De lo que estoy segura es que no intento cambiar el cine, sino la vida. La realidad de esos hechos que detesto. Es el deseo más profundo e incrédulo quizás que tengo, pero es lo que siento. Yo me formé como actriz en una vieja escuela de actuación donde no se concebía el teatro desprendido de su función social. Ese teatro se diversificó y está buenísimo. Pero a mí me gusta conservar ese espíritu con mis proyectos de cine.

Tu próximo proyecto es un largometraje con un tema difícil. ¿Qué te propones hacer y por qué motivo?
Mi proyecto de largo es en torno a la violencia. Violencia de género, intrafamiliar, violencia social, laboral, sexual, psicológica. Todavía no tengo claro como lo voy a hacer, pero sé que intentaré abordar todos los tipos de violencia y sus aristas. ¿Por qué la violencia engendra más violencia?, y ¿por qué es tan difícil desarticular ese mecanismo? ¿Cuánto hay de machismo, de sexismo, de pobreza, de ignorancia, de necesidad, de humanidad, de miseria, de enfermedad, de locura? Por ahora solo tengo más preguntas que respuestas.

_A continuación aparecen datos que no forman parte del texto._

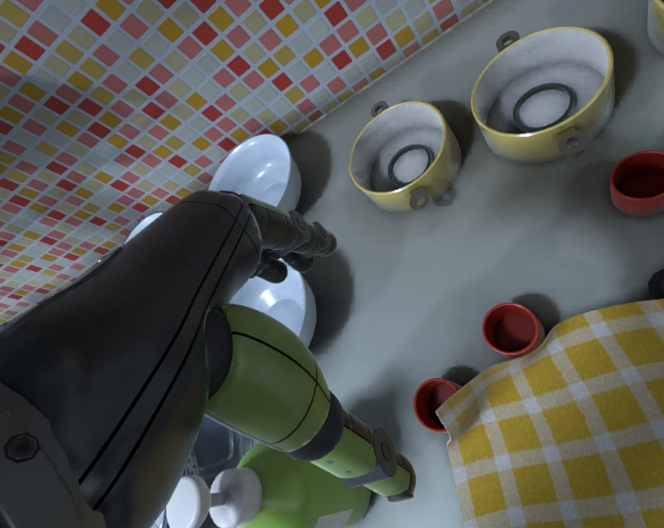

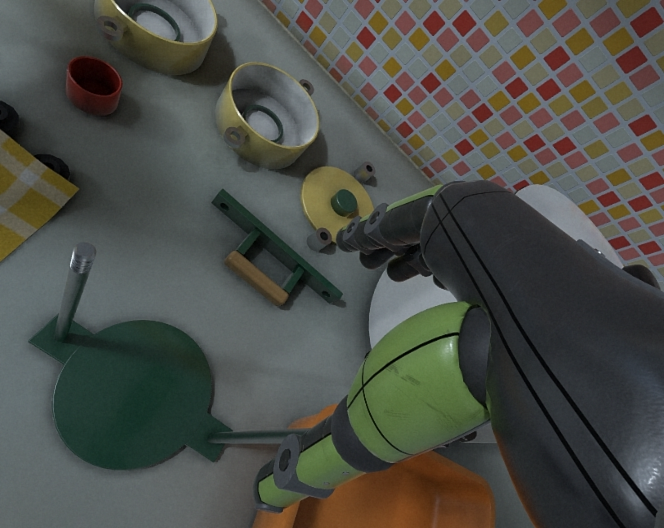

Estoy trabajando sobre la idea de una mujer que escapa con su bebé después de matar a su pareja, para defenderlo. Y a partir de ahí, acompañarla en su intento de rearmar su vida, intentando olvidar lo inolvidable, sumergida en un mundo externo que también se presenta violento para ella. Mi reto en este caso será no tomar partido por nadie, no juzgar, no condenar.

Si de directora pasaras ahora a productora, ¿qué tipo de cine fomentarías hoy en día y por qué motivo?
En verdad ya he atravesado sin querer la experiencia de producción en proyectos de gente amiga. Pero no hubo decisión sobre los temas, o por qué elegir o no un proyecto. Sólo hubo ganas de colaborar, surgió desde el afecto. Por supuesto que no colaboraría en proyectos con los que no estuviera de acuerdo con su ideología.

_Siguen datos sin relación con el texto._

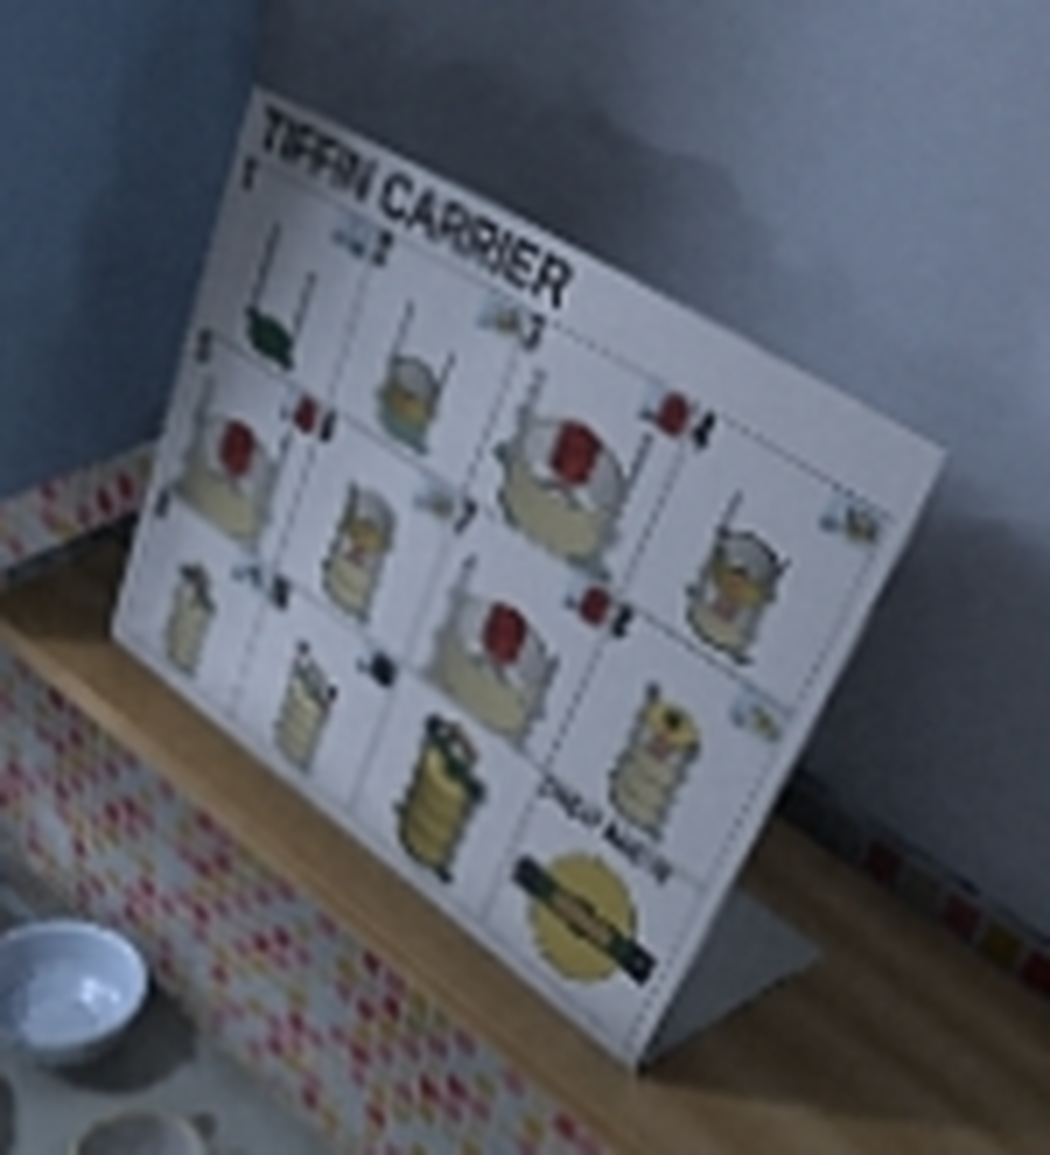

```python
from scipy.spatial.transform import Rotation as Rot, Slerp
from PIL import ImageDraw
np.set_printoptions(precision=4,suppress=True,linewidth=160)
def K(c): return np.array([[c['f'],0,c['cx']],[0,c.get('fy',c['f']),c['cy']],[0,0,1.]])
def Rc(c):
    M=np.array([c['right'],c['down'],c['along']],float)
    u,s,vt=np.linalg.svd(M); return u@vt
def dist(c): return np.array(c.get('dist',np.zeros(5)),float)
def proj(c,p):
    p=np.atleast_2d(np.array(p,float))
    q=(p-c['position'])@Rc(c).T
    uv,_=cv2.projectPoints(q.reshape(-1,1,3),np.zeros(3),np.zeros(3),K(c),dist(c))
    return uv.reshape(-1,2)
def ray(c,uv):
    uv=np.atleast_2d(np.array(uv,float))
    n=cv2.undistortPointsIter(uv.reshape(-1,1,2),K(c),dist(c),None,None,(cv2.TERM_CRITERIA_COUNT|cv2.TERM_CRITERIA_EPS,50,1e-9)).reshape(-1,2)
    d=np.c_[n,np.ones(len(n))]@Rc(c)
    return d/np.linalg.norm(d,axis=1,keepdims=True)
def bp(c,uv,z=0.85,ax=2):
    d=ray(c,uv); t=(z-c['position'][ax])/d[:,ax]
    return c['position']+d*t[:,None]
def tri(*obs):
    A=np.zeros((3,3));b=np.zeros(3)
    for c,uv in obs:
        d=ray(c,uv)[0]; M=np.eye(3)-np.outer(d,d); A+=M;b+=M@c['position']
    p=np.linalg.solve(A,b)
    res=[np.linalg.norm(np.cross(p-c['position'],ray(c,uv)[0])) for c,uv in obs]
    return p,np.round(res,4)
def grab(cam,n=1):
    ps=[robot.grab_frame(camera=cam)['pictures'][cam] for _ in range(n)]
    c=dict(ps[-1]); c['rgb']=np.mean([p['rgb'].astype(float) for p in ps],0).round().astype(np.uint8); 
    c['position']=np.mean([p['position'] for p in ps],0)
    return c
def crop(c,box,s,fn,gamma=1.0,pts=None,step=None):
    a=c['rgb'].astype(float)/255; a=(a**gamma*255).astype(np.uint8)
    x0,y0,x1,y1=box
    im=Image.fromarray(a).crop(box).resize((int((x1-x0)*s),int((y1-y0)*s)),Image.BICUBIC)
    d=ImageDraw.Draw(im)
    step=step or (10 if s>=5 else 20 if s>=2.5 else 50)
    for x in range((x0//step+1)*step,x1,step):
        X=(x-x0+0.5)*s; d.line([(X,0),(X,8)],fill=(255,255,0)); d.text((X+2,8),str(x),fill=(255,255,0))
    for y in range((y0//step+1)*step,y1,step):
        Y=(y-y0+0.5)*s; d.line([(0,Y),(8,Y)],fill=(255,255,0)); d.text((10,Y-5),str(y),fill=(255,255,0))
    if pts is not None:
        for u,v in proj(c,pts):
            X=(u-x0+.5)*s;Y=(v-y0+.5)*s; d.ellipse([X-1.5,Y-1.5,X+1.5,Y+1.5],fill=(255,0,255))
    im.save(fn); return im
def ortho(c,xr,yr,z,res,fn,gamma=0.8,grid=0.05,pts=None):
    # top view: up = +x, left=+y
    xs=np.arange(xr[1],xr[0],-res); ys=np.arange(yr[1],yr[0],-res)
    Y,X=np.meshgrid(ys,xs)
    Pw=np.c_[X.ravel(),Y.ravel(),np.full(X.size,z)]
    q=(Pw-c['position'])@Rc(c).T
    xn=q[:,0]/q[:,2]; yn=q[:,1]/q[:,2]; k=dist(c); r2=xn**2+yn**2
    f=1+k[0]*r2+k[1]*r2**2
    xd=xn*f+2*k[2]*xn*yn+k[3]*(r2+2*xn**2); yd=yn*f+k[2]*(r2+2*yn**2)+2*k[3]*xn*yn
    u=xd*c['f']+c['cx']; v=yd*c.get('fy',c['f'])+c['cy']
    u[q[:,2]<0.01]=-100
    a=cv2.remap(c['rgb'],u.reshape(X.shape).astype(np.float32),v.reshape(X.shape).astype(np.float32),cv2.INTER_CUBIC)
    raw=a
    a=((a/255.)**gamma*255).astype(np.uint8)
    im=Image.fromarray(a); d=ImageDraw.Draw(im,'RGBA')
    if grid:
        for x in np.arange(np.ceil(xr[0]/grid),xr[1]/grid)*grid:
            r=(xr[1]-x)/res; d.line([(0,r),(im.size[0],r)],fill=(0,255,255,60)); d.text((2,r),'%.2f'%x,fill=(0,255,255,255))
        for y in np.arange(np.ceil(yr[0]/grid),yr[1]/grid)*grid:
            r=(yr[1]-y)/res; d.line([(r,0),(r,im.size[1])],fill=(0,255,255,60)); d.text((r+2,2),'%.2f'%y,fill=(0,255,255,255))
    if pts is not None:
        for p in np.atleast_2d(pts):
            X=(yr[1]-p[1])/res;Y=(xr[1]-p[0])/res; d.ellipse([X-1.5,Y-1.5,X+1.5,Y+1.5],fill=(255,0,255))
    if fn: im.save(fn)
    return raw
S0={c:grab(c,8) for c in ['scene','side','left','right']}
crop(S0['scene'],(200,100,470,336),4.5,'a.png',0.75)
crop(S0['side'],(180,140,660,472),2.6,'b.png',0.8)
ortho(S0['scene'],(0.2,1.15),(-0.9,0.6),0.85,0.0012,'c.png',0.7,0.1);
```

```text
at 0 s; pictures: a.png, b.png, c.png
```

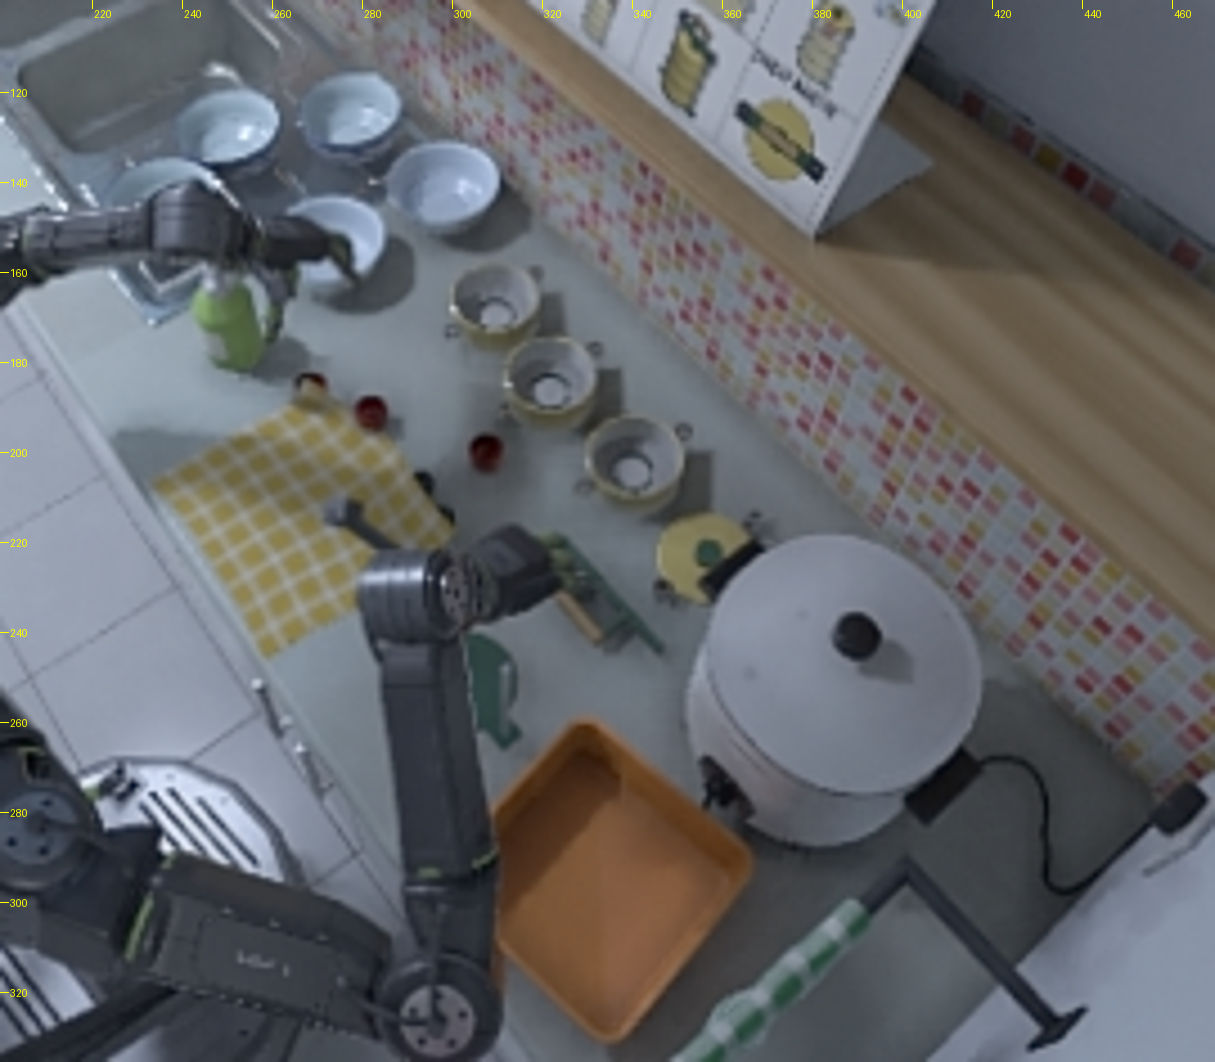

Cuando trabajabas como actriz, en tu destacado papel en El cielito de María Victoria Menis, ya interpretabas la capacidad de aguante de la mujer. Es un tema que cruza tu obra desde los distintos lugares en los cuales tratas de cine. Es tu obra un homenaje que le rindes a la mujer sin querer?
Amo el hecho de ser mujer. Siento un orgullo inexplicable y hermoso. Admiro a las mujeres. Las mujeres son leonas cuando necesitan serlo. Son fuertes, son resistentes, son inclaudicables. En mi país, las mujeres, “madres y abuelas”, fueron más fuertes que los hombres con sus armas. Ellas son el ejemplo. Como los son las mujeres que luchan en México contra la impunidad de los crímenes de Ciudad Juárez, como lo es la madre de Marita Verón, una chica argentina capturada y aún desaparecida por una red de trata de blancas, quien fue capaz de meterse en cada prostíbulo, enfrentar a la policía, al poder político, y gracias a lo cual ella misma recuperó muchas otras chicas. Y seguramente en cada rincón del mundo habrá más mujeres maravillosas que desconozco; capaces de actos cotidianos amorosos e invalorables. Mujeres leonas que, sin duda, están haciendo mucho más por el mundo de lo que uno puede hacer con sus películas.